Requiem æternam dona ei, Domine, reprit d’une voix grave l’abbé Mouret.

Et lux perpetua luceat ei, ajouta Frère Archangias, avec un mugissement de chantre.

D’abord, Vincent s’avançait, en surplis, portant la croix, une grande croix de cuivre à moitié désargentée, qu’il levait à deux mains, très-haut. Puis, marchait l’abbé Mouret, pâle dans sa chasuble noire, la tête droite, chantant sans un tremblement des lèvres, les yeux fixés au loin, devant lui. Le cierge allumé qu’il tenait tachait à peine le plein jour d’une goutte chaude. Et, à deux pas, le touchant presque, venait le cercueil d’Albine, que quatre paysans portaient sur une sorte de brancard peint en noir. Le cercueil mal recouvert par un drap trop court, montrait, aux pieds, le sapin neuf de ses planches, dans lequel les têtes des clous mettaient des étincelles d’acier. Au milieu du drap, des fleurs étaient semées, des poignées de roses blanches, de jacinthes et de tubéreuses, prises au lit même de la morte.

— Faites donc attention ! cria Frère Archangias aux paysans, lorsque ceux-ci penchèrent un peu le brancard, pour qu’il pût passer, sans s’accrocher à la grille. Vous allez tout flanquer par terre !

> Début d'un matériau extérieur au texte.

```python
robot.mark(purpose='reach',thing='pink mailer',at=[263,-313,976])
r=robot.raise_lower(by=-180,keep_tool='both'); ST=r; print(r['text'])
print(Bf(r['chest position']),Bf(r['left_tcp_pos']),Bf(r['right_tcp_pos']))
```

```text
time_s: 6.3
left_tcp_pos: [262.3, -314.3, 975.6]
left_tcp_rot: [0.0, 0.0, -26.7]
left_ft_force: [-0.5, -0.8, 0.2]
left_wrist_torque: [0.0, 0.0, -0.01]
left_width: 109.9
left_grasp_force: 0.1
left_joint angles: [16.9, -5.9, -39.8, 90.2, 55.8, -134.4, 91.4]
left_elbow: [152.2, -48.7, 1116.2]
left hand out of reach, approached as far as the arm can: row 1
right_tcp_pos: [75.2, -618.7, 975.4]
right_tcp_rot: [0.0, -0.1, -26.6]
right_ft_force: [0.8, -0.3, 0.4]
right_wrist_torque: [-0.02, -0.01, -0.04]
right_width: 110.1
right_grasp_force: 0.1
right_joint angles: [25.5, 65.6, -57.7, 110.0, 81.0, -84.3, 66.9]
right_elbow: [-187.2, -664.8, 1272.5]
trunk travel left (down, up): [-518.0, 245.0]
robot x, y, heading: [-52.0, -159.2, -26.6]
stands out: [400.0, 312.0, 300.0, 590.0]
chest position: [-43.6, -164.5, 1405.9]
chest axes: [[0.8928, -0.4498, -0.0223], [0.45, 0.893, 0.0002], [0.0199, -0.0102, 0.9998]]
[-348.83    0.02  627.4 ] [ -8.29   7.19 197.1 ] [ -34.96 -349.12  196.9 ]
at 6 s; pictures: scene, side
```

Et il retint le cercueil de sa grosse main. Il portait l’aspersoir, faute d’un second clerc ; et il remplaçait également le chantre, le garde-champêtre, qui n’avait pu venir.

— Entrez aussi, vous autres, dit-il en se tournant.

C’était un autre convoi, le petit de la Rosalie, mort la veille, dans une crise de convulsions. Il y avait là, la mère, le père, la vieille Brichet, Catherine, et deux grandes filles, la Rousse et Lisa. Ces dernières tenaient le cercueil du petit, chacune par un bout.